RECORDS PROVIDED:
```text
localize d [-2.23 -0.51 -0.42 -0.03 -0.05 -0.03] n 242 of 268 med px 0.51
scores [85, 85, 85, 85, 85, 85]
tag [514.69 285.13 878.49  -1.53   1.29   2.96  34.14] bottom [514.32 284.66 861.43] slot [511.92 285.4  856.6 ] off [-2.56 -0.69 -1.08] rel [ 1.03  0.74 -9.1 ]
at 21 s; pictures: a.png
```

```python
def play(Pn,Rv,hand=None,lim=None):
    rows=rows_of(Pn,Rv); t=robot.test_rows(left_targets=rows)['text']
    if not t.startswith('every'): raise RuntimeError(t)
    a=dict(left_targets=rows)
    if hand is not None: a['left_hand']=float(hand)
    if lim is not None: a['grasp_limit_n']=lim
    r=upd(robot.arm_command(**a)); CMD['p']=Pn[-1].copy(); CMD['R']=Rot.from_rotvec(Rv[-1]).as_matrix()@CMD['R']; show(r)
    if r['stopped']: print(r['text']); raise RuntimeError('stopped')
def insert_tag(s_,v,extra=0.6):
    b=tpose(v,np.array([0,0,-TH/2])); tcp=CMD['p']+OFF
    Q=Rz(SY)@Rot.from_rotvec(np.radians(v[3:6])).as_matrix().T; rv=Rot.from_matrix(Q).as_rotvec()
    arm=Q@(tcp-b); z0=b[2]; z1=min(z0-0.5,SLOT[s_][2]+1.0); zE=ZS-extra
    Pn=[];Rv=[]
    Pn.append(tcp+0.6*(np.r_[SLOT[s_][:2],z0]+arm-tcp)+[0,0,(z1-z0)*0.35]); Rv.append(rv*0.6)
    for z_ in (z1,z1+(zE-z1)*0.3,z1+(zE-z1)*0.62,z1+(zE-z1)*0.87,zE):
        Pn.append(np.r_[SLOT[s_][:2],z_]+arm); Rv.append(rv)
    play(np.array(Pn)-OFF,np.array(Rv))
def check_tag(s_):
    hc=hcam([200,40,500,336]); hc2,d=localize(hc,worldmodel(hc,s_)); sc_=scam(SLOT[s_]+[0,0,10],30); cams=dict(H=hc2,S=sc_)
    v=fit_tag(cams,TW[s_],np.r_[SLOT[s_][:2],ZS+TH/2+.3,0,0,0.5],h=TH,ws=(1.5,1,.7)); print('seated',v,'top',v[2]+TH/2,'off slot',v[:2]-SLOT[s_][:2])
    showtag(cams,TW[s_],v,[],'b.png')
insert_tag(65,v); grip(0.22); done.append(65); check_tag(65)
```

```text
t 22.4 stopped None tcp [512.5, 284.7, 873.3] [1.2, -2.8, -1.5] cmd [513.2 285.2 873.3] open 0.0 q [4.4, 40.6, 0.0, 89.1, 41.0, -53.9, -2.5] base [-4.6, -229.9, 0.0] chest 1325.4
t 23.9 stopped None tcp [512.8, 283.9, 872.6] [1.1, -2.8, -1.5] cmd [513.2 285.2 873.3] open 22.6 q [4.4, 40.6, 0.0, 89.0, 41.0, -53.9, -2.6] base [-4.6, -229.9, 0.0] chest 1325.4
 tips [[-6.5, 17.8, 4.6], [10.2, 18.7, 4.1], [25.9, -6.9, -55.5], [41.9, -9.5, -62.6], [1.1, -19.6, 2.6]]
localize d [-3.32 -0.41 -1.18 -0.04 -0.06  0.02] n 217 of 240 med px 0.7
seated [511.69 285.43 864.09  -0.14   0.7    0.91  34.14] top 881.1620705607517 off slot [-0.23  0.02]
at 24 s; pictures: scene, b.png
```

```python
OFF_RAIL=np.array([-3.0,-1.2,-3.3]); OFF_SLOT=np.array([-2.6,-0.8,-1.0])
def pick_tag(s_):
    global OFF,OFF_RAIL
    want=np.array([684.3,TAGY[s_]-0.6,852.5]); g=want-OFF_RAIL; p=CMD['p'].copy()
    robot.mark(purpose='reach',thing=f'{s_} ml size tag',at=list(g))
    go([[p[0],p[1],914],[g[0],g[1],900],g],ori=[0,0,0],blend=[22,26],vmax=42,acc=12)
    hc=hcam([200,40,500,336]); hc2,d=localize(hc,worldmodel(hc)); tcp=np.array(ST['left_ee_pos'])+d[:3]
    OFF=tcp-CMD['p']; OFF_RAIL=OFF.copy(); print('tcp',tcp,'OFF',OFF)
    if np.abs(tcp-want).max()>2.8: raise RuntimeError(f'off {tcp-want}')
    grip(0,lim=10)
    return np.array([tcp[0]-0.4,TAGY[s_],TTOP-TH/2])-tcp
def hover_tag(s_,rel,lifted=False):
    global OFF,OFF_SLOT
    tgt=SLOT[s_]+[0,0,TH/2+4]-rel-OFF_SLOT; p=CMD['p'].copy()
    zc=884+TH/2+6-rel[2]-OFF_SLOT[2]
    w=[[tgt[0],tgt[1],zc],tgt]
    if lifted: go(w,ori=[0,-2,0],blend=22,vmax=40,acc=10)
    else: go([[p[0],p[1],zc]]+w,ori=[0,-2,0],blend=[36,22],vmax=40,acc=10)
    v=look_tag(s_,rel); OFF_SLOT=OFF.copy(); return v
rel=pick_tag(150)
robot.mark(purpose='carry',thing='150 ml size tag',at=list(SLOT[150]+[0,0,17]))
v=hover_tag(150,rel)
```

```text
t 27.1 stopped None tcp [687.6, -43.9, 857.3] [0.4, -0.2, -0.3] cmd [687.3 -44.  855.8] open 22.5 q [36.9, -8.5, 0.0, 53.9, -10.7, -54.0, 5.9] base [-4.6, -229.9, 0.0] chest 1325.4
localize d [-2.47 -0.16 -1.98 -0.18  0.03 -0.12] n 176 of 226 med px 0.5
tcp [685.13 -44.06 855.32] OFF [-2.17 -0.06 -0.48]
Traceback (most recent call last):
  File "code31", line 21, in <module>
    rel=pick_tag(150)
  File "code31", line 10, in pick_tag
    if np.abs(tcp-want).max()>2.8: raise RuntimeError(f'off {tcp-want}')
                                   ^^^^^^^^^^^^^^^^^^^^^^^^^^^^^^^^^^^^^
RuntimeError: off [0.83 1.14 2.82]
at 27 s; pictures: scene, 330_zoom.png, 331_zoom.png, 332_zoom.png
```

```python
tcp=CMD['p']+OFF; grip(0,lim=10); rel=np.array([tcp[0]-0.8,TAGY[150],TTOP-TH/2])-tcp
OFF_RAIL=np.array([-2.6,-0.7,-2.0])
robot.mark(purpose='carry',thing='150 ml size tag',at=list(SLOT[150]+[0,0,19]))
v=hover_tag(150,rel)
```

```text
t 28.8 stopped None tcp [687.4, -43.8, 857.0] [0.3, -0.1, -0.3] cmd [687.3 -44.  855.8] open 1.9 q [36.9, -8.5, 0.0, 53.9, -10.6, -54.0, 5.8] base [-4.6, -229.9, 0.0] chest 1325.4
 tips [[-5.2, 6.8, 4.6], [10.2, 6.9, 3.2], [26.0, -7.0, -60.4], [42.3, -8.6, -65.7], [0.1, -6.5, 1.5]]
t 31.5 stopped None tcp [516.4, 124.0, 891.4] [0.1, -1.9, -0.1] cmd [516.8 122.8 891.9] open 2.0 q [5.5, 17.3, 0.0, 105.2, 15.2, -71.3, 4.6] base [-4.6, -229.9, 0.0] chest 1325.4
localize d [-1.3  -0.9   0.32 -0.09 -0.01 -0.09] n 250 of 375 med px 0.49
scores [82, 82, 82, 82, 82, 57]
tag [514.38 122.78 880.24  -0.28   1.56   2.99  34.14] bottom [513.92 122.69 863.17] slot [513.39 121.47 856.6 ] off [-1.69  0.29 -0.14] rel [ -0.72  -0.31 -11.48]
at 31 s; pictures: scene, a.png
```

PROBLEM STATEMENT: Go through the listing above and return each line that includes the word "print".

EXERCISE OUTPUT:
    if r['stopped']: print(r['text']); raise RuntimeError('stopped')
    v=fit_tag(cams,TW[s_],np.r_[SLOT[s_][:2],ZS+TH/2+.3,0,0,0.5],h=TH,ws=(1.5,1,.7)); print('seated',v,'top',v[2]+TH/2,'off slot',v[:2]-SLOT[s_][:2])
    OFF=tcp-CMD['p']; OFF_RAIL=OFF.copy(); print('tcp',tcp,'OFF',OFF)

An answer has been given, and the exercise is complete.